Q. On my daily walks I have seen parked patrol cars in Dana Point and San Clemente with their engines running for a long time. The officers are elsewhere. I have asked why and the explanation is, “We need to keep our electronics on.” Well, I have a laptop and a cell phone and a tablet and I charge them at home and use them wherever. I think the position of the police is very disrespectful to those of us who cherish the environment. What do you think?

– Connie Torres, San Juan Capistrano

A. We should all try our best, Connie, that’s for sure.

In the old-school Ford Crown Victoria patrol cars, officers do leave the engines running when inside a restaurant to grab a bite to eat or a home or business to take a report. Otherwise, their computers can run out of juice. And those computers – which officers use to receive calls, map out locations and run background checks on people and vehicles – can take minutes to fully reboot.

And, if Honk is being held up by a robber foolish enough to think he has a wad of cash in his pocket, he wants the officers there pronto with mapping and communications software in full roar.

In recent years, many agencies, including the Orange County Sheriff’s Department, have gone to LED emergency red-and-blue lights, which don’t strain the car battery as much and so online computers can suck some of that power when the car isn’t running. Those lights are much brighter, too.

Most of the sheriff’s 275 patrol cars have LEDs on their Ford Explorer black-and-whites, although there are some Crown Vics still in used, said Lindsey Casey, the fleet manager for the Orange County Sheriff’s Department, which patrols many communities, including Dana Point and San Clemente.

Casey said if the Ford Explorer and its computer system are new, the computer can be left on for an extended period without the engine on. But as the car and its computer system age, she said, they can’t handle leaving the computer on for a long time without the engine trotting along.

Deputies may choose when to leave the locked patrol cars’ engines running when stepping away from them.

Casey wanted to pass along that the Sheriff’s Department tries to reduce its carbon footprint, noting that the newer patrol cars have six cylinders instead of the Crown Vic’s eight, that detectives and administrators deploy four-cylinder cars and that the agency’s 1,000-strong fleet includes hybrids.

Q. California is finally going to state-issued temporary license plates in 2019. Will the remaining license-plate scofflaws be given citations, have their vehicles impounded, or both? What about criminal penalties for forged temporary plates?

– Paul Marsden, Garden Grove

A. Bye-bye to those paper dealership ads where license plates are to go.

Dealers won’t be able to let vehicles off of their lots without printing out special temporary licenses with unique numbers, which are difficult to fake, and person-to-person sales will require the new owner, if needed, to get plates from the Department of Motor Vehicles before hitting the streets, said Jaime Garza, a DMV spokesman. Bad guys can’t drive around with the dealer-ad paper plates, commit crimes and not get nabbed by surveillance cameras.
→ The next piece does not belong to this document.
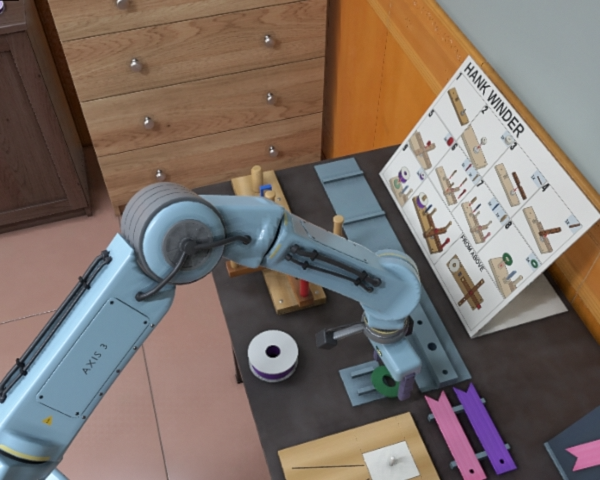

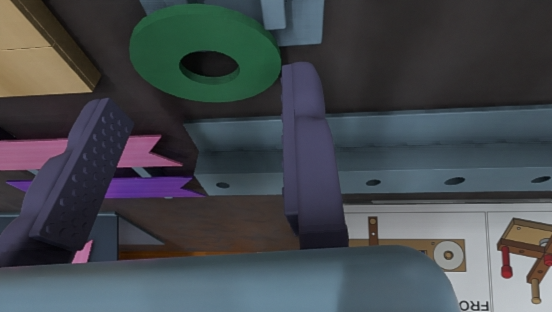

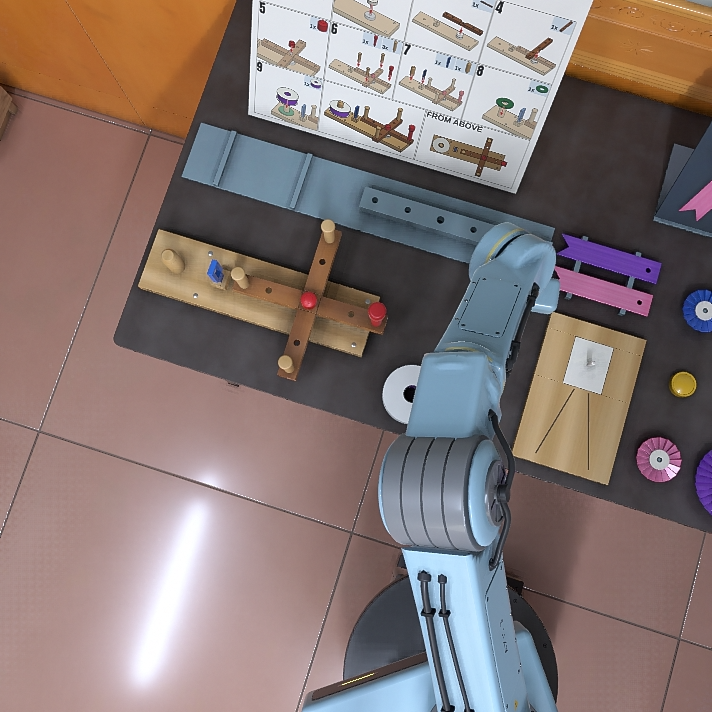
Toll roads, cities with red-light cameras and officers who can run the plates to see if the vehicle is wanted before approaching a motorist will benefit, Garza pointed out.
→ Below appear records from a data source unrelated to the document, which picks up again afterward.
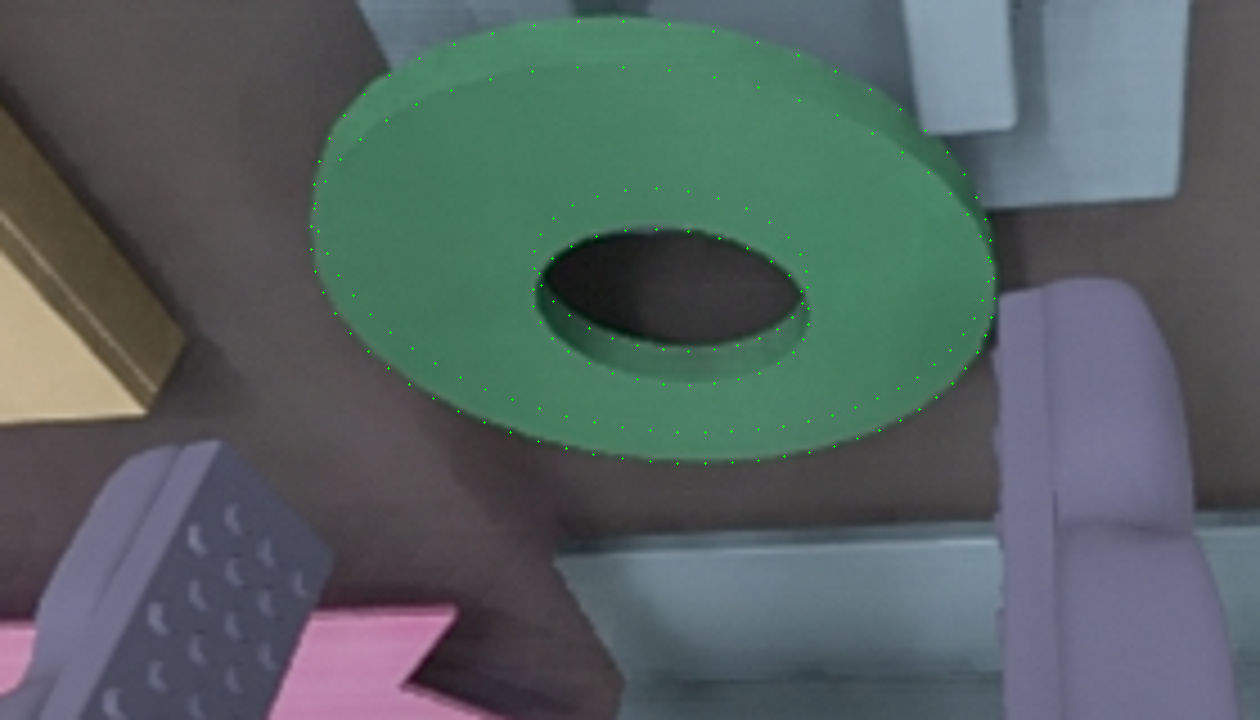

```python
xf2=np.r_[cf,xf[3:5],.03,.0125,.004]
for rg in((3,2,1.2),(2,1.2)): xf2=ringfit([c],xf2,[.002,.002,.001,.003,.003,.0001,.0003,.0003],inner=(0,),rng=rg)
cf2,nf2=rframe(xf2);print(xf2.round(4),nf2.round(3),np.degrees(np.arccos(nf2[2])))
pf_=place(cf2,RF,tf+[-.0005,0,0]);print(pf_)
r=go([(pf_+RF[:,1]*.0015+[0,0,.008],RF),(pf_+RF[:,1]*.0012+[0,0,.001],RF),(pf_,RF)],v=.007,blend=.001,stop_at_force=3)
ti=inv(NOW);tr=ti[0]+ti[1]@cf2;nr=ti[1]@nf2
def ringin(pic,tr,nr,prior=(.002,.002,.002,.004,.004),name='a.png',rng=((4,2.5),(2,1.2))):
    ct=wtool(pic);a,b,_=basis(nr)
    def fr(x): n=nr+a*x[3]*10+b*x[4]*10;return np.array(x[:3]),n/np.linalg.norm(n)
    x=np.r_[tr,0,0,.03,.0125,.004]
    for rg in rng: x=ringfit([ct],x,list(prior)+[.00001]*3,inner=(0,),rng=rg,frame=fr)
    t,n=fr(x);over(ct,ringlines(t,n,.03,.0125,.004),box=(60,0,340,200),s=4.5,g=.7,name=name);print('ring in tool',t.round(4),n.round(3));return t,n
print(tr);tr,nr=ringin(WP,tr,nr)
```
Producing a counterfeit temporary plate could win the loser a felony, according to the new bill, authored by Assemblyman Kevin Mullin, D-South San Francisco.

Getting pulled over when you should have legitimate plates hasn’t generally been painful.

“I’d say 95 percent of the time it’s going to be a fix-it ticket,” said Rafael Reynoso, a California Highway Patrol officer and spokesman based in San Juan Capistrano.

That requires the driver put plates on the car, get an officer to sign off on them, and pay at least a $25 court processing fee. Motorists could get a full-blown citation, but that often comes after blowing off a fix-it ticket or two in the past.

Frankly, Honk and his sources couldn’t figure out if the penalty for not having license plates increases next year. He will report back to Honkland on that one after he lassos an answer.